On weekends, she sells her body for profit on the streets  of North Tehran.

“I’m a lot of fun. My time is very valuable,” says Parisa, a diminutive computer technician using a pseudonym  to shield her identity.

She is part of a new phenomenon here — young, educated and  independent women becoming occasional, part-time prostitutes — driven by the  Islamic republic’s weakened economy.

A single transaction can make her $80, three-fifths of what  she earned monthly at a mid-size tech firm before she lost her job about five  months ago. And Tehran has no shortage of sex-starved young men — sons of  wealthy parents — who are willing and able to cruise the streets in search of  pleasure at a price.

“What choice do I have?” Parisa says. “If I [leave Tehran  and] go back to Khorramabad, then I go home a failure. My parents can’t support  me. With the rising price of everything, I’m afraid to ask them how they are  surviving themselves.”

Long-standing international sanctions against Iran’s nuclear program are squeezing Iran’s economy with restrictions on its oil industry and  central bank.

Iranian leaders have long denied Western suspicions that  the atomic program is geared toward making a nuclear weapon. They say the  program is for peaceful purposes but have denied international inspectors access  to nuclear facilities.

Meanwhile, out-of-work civil engineers are driving taxis 14  hours a day to make ends meet, and school teachers are reducing the amount of  meat they buy every month to feed their children.

A wealthy male neighbor of Parisa’s expressed outrage at  the economic situation.

“Our girls are selling themselves on the streets! You never  saw this five or six years ago,” he said. “And all [Supreme Leader Ayatollah Ali Khamenei] can talk about is the nuclear  program. What nuclear program? Some Russian-built antique that’s been sitting  there doing nothing for 30 years?”

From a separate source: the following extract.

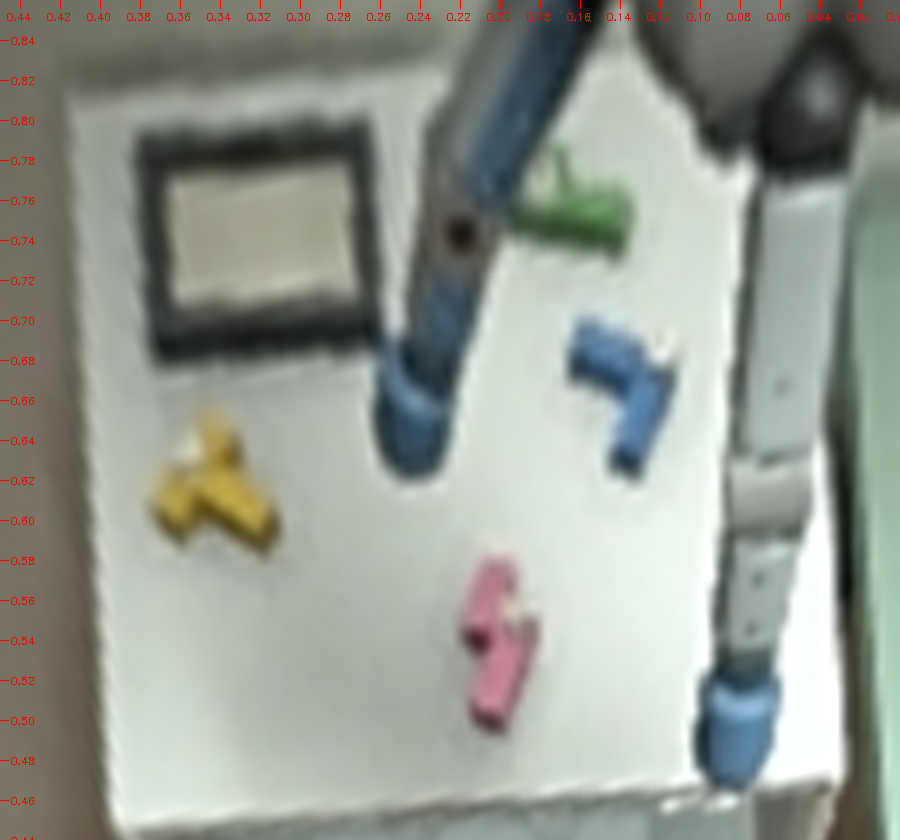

Iran’s Shiite  theocratic regime is widely known for its strict enforcement of Islamic laws,  especially those regarding sexual behavior. But prostitutes in North Tehran ply  their trade openly with little, if any, police interference. Parisa says she has  never had an encounter with the police.

Punishment for prostitutes and their clients can include up  to 100 lashes and jail terms. The prostitute can be executed if she is married.  But under this country’s corrupt judicial system, a few dollars can buy off a  policeman, and what few cases are prosecuted rest on the discretion of a  presiding judge.

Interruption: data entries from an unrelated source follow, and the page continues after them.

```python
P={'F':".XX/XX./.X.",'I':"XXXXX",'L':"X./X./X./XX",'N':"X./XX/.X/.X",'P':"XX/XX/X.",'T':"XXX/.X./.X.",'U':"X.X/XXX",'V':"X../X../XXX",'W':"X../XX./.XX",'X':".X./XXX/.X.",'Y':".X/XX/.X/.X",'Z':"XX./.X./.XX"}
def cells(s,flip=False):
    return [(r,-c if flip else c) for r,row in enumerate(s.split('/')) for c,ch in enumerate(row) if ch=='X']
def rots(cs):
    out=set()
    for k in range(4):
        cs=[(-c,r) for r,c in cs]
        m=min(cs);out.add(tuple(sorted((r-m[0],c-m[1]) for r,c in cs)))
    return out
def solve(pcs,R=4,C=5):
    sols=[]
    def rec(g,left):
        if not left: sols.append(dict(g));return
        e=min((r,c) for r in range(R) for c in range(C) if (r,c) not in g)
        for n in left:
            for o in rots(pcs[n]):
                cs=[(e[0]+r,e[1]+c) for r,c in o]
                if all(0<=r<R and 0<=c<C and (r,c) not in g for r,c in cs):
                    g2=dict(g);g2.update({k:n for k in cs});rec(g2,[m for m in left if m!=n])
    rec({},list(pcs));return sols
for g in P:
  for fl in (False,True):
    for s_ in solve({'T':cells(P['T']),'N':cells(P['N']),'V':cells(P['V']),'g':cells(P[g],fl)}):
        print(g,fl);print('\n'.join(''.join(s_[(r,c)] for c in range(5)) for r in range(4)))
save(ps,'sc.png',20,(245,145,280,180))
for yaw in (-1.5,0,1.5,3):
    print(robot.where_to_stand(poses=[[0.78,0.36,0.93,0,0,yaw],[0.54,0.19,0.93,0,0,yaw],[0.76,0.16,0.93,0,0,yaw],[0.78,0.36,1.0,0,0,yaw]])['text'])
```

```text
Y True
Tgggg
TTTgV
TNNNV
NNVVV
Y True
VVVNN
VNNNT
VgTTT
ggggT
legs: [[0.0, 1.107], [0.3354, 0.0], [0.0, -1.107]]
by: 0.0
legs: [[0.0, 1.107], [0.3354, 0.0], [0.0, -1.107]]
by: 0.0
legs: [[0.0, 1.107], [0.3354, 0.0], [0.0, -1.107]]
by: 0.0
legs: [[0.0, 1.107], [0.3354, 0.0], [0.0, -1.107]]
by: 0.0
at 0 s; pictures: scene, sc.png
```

On the streets of North Tehran, prostitutes negotiate  prices with would-be clients through their car windows. Sometimes they will go  home with men with the expectation of receiving cash at the end of the night, an  approach that often can lead to acrimonious disputes.

Parisa says she worries about her safety. “I have heard  stories about policemen, about perverts,” she says. “But so far I have been OK.  I know Iran’s theocracy has allowed a practice called  “sigheh,” or temporary marriage, which Sunni Muslims have banned but Shiite  Muslims have accepted. Unmarried women and men can receive a “license” to have  sexual relations for a designated period of time. The practice has been used  most frequently near religious seminaries and during pilgrimages to holy  cities.

Parisa says she hasn’t bothered to try to get a sigheh to protect her legally  in case the police come knocking at the door.

“Nobody cares about such things anymore, not in Tehran anyway,” she says,  laughing. “The police don’t care. The mullahs don’t care. And definitely these  bache [kids] who pay me for my time don’t care about their religion.”

Brendan Daly is a pseudonym to protect the reporter  from Iranian government reprisals.